O cidadão sofre uma verdadeira tortura quando procura o atendimento de suas necessidades junto à administração pública, em seus três níveis. Renovar uma carteira, ou realizar a vistoria, ou pedir uma 2ª via da habilitação em virtude de ter sido assaltado, junto ao DETRAN é um suplício. Conseguir a revalidação do registro de sua arma legal, inconstitucionalmente obrigado a registrar o que já havia sido registrado, é digno de ser mais um dos trabalhos de Hércules.Ao ser abordado em uma barreira policial por dois homens empunhando um fuzil intimidador, sem supervisão de um superior, não há como deixar de lembrar da brutal cena exibida em vídeo do tapa na cara desferido por um PM em um cidadão, seguido de sua execução sumária. E mesmo estando com seus documentos em ordem, surge a sensação angustiante de que o carro acabará sendo apreendido, caso não haja um bom “diálogo”. Para retirar o seu veículo sofrerá um suplício de Tântalo.

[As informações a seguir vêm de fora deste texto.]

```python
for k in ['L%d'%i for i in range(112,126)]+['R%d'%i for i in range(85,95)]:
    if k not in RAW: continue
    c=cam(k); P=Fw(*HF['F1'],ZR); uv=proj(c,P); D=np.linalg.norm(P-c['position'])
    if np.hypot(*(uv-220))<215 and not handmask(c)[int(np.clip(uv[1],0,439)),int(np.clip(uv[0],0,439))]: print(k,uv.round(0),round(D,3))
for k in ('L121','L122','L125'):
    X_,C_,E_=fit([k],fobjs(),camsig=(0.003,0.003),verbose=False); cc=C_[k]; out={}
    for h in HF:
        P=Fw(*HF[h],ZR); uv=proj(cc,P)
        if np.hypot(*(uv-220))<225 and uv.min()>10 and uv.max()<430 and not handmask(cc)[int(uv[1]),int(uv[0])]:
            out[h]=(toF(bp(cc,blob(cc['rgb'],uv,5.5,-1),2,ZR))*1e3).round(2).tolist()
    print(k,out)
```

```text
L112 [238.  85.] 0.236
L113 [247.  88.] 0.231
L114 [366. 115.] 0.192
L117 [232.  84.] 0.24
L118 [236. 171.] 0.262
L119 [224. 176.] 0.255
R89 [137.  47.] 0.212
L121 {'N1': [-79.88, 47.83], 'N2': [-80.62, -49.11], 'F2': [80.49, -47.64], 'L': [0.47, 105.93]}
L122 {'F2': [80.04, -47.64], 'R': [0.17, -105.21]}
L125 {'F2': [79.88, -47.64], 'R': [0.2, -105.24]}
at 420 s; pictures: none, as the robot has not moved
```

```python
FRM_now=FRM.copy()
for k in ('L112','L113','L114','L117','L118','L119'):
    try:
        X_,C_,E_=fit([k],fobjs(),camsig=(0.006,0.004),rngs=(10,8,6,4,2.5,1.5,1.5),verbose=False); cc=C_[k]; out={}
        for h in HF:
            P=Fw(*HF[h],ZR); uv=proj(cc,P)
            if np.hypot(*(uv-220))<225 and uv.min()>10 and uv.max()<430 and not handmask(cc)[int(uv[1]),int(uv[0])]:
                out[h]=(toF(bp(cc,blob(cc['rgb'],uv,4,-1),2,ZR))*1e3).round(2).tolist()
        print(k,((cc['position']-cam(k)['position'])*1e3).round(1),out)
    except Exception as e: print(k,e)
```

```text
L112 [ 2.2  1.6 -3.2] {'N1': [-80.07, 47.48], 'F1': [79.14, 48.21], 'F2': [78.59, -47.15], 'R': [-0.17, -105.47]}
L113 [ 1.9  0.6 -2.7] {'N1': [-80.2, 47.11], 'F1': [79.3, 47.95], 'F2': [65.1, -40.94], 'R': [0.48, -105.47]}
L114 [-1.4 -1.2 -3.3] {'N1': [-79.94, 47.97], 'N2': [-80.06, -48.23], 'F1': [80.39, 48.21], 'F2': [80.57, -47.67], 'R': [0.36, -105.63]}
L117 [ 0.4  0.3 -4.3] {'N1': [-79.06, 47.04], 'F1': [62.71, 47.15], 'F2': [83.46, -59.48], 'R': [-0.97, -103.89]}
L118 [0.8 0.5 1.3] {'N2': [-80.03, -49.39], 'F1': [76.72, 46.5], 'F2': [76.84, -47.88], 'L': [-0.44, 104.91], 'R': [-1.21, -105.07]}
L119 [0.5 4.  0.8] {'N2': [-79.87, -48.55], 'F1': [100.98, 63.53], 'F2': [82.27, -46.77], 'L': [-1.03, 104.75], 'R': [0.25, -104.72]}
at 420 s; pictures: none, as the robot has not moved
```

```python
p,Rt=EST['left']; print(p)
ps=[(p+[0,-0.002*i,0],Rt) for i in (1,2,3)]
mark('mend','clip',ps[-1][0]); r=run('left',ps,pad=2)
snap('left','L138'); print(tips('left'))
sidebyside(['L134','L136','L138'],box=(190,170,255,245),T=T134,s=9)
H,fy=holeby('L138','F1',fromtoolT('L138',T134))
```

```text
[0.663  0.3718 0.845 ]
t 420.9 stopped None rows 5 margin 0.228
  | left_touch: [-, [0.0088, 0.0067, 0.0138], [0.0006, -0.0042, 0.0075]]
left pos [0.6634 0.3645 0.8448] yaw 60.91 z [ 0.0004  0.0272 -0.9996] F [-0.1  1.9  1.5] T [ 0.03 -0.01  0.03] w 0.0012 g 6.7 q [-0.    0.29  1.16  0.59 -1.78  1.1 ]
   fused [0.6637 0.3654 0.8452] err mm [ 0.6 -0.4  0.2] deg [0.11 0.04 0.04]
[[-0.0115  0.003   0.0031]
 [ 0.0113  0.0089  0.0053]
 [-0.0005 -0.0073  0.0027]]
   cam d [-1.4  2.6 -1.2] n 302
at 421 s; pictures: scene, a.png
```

E existem tarefas piores, como atender às exigências da Receita Federal ou obter esclarecimentos junto ao Serviço de Patrimônio da União, com relação ao foro e ao laudêmio. Na educação surgiu o caso recente de uma bacharel em letras que ganhou na justiça uma indenização do Estado, pois o curso no qual havia colado grau, não tinha reconhecimento legal. Depois daquele triste episódio em que dois irmãos gêmeos na Universidade de Brasília sofreram o constrangimento de um ter obtido o ingresso pelo sistema de cotas e o outro não, tudo é possível. Daqui a pouco vai aparecer a cota para gays. Qual será o critério de comprovação?

Na saúde então o atendimento chega a ser criminoso, digno de campo de concentração, com pacientes idosos, crianças, sendo submetidos a uma verdadeira escolha de Sofia, em virtude da carência de meios. Na segurança pública, somos obrigados a ficar trancafiados em casa ou a traçar rotas menos perigosas, de acordo com o noticiário, para tentar prevenir o pior. De fato, viver no Brasil está ficando difícil!